У любимого существа можно о чем-то просить, но ему нельзя приказывать. Можно что-то делать для любимого существа и даже с его помощь, но любимое существо нельзя
использовать в своих интересах.
Юнг считал образы частью реальности. Если мы любим реальность, то создаем образы
для нее - для того чтобы ей помочь. Мысли о самоубийстве порождаются ощущением того, что реальность должна "прогнуться под нас",.. а она не хочет соответствовать нашему желанию.
Нам нужно научиться творить из любви к Творению, не ожидая, что наше творчество "прогнет" реальность и вознесет нас к славе. Это трудно, - знаю по себе, - но иначе мы любим не Творение и даже не продукт нашего творчества, - мы любим исключительно свой успех.

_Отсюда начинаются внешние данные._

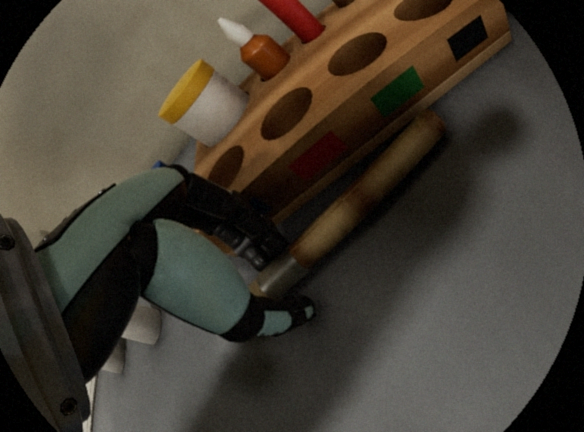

"Волшебный остров", или "Волшебный Город" можно использовать для изучения себя и примирения с собой, создавая образ внутренней целостности. Эти упражнения позволяют преодолевать тревогу, поскольку тревога - это
всегда беспокойство за то, что
реальность окажется к тебе неблагосклонной, что ты или твои близкие могут пострадать
от взаимодействия с реальностью в будущем.
Внутренние панорамы позволяют просить реальность о ее благосклонности, но не командовать ею. Они помогают просить близких о том, о чем не получается попросить словами. Слова - продукт аналитического мышления: они дифференцируют, и потому далеко не всегда способствуют любви.